The effort included knocking down Kaepernick -- and also propping up Blaine Gabbert. It became conspicuous toward the end of the game, when Phil Simms offered up an over-the-top assessment of Gabbert.

“I got no feeling -- I haven’t in anything I’ve read, watched, watching practice, talking to the players, talking to the coach -- there’s nothing that’s given me a hint that anywhere close with that quarterback change could happen with the San Francisco 49ers,” Simms said on the broadcast. “That’s just my opinion. . . . I saw Blaine Gabbert taking all the reps, doing all the practice. A lot of encouraging words about him as a teammate, a player. Look, come on, I don’t want to hear anybody talk -- this guy’s got talent. You see that on the field. Running, got a good arm. Yeah, he missed some passes tonight. It’s not a game of perfection.”

The comments from Simms hardly went unnoticed.
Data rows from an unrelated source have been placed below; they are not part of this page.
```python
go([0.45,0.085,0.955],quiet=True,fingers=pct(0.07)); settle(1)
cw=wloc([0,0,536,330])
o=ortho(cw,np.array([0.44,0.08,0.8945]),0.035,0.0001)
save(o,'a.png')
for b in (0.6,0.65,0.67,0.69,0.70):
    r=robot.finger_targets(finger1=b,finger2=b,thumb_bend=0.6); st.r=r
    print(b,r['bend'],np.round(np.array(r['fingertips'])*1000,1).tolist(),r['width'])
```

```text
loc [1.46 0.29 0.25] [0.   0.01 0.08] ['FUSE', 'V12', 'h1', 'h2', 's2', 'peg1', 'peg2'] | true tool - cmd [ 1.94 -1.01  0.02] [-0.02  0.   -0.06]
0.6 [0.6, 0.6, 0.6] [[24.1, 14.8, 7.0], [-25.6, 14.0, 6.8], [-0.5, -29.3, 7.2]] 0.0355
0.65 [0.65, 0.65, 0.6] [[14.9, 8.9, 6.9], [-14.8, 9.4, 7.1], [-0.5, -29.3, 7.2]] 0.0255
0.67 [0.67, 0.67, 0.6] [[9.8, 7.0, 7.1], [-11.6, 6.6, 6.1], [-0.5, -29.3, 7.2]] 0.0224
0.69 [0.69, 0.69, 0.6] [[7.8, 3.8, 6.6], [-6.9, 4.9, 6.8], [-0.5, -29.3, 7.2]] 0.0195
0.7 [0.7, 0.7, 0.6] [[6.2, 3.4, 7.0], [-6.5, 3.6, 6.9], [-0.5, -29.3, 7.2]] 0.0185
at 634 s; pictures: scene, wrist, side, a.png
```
They were heard specifically by the analysts at NFL Network, who are conjoined with CBS for the first half of the Thursday Night Football schedule.

Michael Irvin of NFLN had this to say: "[D]id anyone else feel kind of weird the way Phil Simms was talking about Blaine Gabbert, as we’re watching some of these passes? You know, he was talking about him like this guy was the next coming of Tom Brady or somebody.”

Added Marshall Faulk: “He was talking about Blaine Gabbert like he was his relative.”

Actually, Simms talked about Gabbert better than Simms has publicly talked about any relative; he’s had multiple sons in the NFL, and the closest Simms ever has come to defending a relative happened 11 years ago, when Young explained away the struggles of Chris Simms by suggesting that he grew up in a “laissez-faire” atmosphere.

Simms bristled at the remark, and not because it represented a horribly inaccurate application of the term. For now, the quarterback situation in San Francisco is hardly unfolding in a laissez-faire manner; Simms and other intended or accidental surrogates are doing whatever they can to help the team justify its stubborn refusal to make a change at the most important position on the field.